Маленькие, но совершеннейшей формы груди девушки с чуть припухшими, как у двенадцатилетней девочки, розовыми околососковыми кружками наводили на мысль о набухших почках, о весне. «Подмонтирую сюда ветку с распускающимися почками, назову “Весна” или “Юность”», – промелькнуло в голове у Виктора. Странно, но после того как Дина разделась, у него пропало всякое плотское желание, остался только творческий восторг, гораздо более сильный, чем грубое влечение. Он больше не притронулся к ней и пальцем.

Через некоторое время Дина совершенно освоилась. Когда ее соски потеряли упругость, Виктор, заметивший это, что-то забормотал, а Дина спокойно встала, прошла на кухню и достала из холодильника лед. Поводив кусочком льда вокруг сосков, она восстановила их твердость и вернулась на место. Виктор обалдел: откуда что взялось…

Он творил, отдавая короткие команды своей модели, и вплотную подошел к Дине только для того, чтобы попросить ее подержать левой рукой отражатель из серебристой пластиковой пленки, натянутой на рамку, – смягчить тени.
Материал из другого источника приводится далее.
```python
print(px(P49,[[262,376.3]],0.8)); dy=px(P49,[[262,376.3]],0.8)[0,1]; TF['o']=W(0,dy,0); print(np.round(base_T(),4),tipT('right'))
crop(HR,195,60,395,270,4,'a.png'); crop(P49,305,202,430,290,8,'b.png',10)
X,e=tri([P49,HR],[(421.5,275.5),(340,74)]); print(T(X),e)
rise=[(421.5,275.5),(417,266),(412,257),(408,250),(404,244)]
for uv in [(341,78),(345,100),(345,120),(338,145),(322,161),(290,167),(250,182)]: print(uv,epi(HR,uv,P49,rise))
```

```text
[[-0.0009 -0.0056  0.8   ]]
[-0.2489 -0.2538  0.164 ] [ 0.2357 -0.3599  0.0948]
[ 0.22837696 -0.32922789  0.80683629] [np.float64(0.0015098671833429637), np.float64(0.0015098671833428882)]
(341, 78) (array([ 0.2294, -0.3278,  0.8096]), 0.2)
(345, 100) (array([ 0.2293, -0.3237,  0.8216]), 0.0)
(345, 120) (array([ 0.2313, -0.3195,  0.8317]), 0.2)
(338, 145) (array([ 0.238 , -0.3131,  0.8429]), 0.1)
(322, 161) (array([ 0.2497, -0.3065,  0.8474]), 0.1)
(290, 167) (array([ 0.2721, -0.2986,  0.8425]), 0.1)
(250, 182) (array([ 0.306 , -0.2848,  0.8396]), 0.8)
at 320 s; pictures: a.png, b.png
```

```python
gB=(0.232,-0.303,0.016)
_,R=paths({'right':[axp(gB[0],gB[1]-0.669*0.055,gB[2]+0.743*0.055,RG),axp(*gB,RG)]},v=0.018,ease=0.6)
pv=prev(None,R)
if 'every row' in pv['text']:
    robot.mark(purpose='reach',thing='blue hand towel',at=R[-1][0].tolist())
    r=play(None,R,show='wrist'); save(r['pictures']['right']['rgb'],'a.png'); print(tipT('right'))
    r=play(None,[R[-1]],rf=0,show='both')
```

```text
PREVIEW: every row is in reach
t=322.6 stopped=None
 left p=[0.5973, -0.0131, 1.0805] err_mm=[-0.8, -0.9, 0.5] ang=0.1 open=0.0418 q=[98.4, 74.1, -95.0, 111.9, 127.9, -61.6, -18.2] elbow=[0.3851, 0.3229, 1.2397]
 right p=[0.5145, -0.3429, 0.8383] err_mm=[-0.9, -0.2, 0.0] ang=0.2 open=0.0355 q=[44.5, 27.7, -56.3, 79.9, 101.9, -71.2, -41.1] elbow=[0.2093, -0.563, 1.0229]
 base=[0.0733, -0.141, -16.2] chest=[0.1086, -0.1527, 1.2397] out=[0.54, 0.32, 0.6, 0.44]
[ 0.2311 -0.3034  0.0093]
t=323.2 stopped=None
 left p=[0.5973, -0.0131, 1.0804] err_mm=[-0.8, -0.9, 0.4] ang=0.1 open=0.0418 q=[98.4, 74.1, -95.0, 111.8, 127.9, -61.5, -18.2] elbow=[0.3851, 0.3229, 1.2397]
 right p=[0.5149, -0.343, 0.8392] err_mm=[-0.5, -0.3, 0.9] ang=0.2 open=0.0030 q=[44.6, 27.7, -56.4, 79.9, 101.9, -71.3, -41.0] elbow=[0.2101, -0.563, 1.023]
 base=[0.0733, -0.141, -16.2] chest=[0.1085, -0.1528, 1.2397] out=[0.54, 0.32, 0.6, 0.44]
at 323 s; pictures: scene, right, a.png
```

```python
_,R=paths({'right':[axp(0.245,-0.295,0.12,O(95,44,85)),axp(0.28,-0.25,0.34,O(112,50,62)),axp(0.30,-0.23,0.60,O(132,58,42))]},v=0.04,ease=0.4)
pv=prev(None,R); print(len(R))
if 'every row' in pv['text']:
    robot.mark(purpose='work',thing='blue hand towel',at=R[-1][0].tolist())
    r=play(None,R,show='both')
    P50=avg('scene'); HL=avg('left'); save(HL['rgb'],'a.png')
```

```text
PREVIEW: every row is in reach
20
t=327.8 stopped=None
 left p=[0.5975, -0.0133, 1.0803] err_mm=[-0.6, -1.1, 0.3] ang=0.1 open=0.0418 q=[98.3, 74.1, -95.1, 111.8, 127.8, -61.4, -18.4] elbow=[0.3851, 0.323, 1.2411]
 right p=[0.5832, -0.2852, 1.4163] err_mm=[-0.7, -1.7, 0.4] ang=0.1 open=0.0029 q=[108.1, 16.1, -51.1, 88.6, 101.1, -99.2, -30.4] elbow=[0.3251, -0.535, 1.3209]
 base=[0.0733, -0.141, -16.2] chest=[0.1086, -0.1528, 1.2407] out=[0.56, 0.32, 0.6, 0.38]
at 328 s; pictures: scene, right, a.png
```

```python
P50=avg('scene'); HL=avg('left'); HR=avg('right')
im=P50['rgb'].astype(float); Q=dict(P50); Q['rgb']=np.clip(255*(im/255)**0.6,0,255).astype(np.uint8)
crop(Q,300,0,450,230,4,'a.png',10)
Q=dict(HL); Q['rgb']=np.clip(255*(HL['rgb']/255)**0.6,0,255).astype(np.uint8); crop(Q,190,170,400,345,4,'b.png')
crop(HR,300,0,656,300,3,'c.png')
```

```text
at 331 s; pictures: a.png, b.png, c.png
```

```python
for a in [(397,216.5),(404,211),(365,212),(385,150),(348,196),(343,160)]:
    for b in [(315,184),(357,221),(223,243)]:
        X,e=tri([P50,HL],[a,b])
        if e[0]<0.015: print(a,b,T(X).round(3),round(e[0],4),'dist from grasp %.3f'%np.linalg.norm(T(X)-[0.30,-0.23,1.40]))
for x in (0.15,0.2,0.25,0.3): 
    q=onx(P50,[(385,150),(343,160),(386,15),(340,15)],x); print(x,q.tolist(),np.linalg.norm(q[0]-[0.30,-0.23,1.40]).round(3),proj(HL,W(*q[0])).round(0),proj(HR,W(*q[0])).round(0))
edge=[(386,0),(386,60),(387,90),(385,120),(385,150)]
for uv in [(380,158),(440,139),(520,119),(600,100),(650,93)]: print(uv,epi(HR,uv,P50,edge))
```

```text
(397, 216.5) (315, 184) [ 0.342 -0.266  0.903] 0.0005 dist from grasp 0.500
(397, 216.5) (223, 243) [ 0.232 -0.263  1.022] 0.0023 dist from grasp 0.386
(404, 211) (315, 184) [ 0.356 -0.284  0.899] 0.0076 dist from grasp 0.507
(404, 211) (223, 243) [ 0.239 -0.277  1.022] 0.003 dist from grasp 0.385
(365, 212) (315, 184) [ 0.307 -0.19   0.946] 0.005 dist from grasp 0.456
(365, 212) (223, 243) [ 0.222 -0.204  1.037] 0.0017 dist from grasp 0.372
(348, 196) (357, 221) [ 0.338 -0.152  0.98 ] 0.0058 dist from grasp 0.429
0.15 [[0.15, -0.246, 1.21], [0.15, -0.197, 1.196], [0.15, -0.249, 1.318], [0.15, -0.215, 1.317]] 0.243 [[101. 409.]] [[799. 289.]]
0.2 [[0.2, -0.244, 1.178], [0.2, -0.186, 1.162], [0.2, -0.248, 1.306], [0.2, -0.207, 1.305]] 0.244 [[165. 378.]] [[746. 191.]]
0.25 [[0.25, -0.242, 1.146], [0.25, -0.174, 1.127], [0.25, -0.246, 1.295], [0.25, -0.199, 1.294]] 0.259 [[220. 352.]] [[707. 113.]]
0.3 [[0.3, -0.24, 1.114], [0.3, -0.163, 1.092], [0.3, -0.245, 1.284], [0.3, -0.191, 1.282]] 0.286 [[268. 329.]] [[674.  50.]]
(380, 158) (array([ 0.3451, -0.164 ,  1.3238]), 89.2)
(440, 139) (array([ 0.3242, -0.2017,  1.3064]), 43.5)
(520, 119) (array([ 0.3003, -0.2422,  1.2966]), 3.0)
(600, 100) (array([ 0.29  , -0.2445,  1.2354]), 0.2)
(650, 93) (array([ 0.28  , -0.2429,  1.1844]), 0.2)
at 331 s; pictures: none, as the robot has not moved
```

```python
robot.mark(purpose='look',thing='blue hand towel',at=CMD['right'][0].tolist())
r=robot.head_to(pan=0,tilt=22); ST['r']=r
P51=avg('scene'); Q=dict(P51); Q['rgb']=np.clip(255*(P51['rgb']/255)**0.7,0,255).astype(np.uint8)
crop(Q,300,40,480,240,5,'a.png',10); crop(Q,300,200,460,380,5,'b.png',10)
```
Их глаза встретились, оба покраснели, и девушка сказала – лишь бы что-то сказать:

– Маме только не показывайте.

Так они работали, поглощенные делом, когда раздался звук поворачиваемого в замке входной двери ключа.

– Мама! – вскрикнула Дина, и ее правая рука выпустила раму окна и метнулась к обнаженной груди.

Она покачнулась, потеряла равновесие, мелькнули ее белые ноги, отражатель на мгновение ослепил Виктора, и когда зрение восстановилось, он увидел на полу одинокий розовый пластиковый тапочек (о, этот тапок преследовал его потом не одну ночь). Самой Дины на окне не было. Четвертый этаж. Никаких шансов…

Произошедшее сочли несчастным случаем. Ника ненадолго пережила дочку, через месяц она выбросилась из того же окна той же квартиры. Виктор по-прежнему снимает свадьбы. Он как-то притих и заметно постарел. Со своими любовницами он расстался, живет с Катей. Они почти не разговаривают. Фотографии Дины забрала полиция. Иногда следователь, который вел дело, достает их из сейфа и рассматривает, восхищенно цокая языком.